Fire seasons last longer, burn larger and hotter, and require more manpower. Currently, approximately 22,000 personnel are assigned to bushfires, many of whom are seasonal employees.

Longer fire seasons raise fears that firefighters are running out

Wildfires usually move from one geographical location to another, starting in the southwest and then gradually moving northward. This allows states to work together systematically, sending crews out of state to hot spots as needed. But that’s not what happens anymore, says Carrie Bilbao, a public affairs specialist at NIFC who also works with the Bureau of Land Management’s Fire Prevention Program. Instead, fires are raging across the west at the same time, resulting in meager resources.

Bilbao said there are concerns about Firefighters are burning.

“We started the fire activity about a month ago, and these are things we usually see in August,” she said. “It’s a physically demanding job that puts a lot of stress on them, so there is a fear that our firefighters will be exhausted before all this is over.”

Storms that bring rain and snow usually produce a season-ending event in the fall, giving crews the help they need to put out fires.
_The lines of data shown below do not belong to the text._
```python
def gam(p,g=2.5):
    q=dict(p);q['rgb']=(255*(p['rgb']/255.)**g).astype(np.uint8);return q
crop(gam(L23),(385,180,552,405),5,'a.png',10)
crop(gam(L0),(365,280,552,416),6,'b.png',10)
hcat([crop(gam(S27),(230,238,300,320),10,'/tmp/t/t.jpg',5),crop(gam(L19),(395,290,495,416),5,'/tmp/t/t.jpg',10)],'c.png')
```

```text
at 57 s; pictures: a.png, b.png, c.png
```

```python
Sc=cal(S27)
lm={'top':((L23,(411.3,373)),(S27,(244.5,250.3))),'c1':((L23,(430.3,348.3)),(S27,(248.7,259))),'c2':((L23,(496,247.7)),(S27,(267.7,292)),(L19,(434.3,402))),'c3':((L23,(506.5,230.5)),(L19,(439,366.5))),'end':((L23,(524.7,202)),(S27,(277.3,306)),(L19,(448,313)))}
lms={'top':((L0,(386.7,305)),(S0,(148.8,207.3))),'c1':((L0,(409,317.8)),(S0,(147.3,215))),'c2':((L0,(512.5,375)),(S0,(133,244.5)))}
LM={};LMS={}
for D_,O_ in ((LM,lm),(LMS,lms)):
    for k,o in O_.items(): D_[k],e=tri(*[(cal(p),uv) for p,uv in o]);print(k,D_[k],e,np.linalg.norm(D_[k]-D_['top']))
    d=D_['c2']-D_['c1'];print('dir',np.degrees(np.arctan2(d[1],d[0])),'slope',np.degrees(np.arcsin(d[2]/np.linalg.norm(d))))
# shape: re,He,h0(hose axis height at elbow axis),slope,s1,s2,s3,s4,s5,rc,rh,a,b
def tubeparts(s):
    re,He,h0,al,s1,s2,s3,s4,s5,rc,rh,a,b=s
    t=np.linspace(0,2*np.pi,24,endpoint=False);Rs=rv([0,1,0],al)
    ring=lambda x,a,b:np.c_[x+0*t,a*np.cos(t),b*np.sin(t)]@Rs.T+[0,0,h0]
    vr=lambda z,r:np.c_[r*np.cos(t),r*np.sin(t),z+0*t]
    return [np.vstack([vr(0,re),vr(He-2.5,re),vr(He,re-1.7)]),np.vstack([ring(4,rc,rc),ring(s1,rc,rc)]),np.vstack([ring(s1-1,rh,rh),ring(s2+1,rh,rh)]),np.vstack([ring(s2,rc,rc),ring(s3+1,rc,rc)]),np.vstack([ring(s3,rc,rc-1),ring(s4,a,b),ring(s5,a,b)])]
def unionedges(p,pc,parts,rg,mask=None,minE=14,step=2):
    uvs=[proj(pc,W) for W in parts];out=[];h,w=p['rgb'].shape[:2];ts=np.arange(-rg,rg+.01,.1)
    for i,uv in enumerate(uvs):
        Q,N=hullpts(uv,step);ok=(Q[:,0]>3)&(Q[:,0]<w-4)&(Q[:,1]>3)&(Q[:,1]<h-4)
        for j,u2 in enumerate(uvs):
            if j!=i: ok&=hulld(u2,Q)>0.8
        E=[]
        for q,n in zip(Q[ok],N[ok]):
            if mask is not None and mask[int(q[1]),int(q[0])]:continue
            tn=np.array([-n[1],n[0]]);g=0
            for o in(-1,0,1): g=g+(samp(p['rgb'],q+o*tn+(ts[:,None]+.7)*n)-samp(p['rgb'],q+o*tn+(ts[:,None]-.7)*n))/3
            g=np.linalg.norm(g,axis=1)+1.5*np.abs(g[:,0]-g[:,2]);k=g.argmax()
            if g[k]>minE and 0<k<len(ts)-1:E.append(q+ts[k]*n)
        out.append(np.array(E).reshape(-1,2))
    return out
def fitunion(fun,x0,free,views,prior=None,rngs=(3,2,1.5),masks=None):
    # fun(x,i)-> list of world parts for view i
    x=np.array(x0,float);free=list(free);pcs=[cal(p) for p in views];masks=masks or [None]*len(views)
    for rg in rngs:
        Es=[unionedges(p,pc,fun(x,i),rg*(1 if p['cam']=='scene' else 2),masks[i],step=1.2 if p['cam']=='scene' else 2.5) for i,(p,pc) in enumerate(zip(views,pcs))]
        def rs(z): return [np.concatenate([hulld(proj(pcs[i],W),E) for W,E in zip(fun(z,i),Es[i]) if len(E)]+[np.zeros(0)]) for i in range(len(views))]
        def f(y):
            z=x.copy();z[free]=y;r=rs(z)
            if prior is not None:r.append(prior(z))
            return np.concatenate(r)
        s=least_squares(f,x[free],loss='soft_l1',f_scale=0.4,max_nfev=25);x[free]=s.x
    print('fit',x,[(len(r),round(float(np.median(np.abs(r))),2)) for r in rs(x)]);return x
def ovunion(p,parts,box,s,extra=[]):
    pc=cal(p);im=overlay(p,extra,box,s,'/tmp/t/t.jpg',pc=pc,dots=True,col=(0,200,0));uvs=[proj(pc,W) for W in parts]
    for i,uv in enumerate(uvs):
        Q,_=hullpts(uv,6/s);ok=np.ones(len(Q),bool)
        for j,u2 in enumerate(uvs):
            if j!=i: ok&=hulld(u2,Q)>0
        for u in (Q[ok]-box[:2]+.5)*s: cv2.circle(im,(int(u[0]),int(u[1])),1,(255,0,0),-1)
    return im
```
But with more extreme fire behaviour, Bilbao said the BLM and IFC are concerned that these fire seasons are becoming an issue year-round.

Gabe Nevin, a squad leader with Montana-based West Yellowstone Smokejumpers, says the state’s unusually early fire season this year could drain the capacity of a small crew that rotates 16-hour shifts: “So what would this look like? As with the players Others in the crew at the end of the year after they’ve been doing this for months?”

NPR’s Emma Bowman contributed to this story.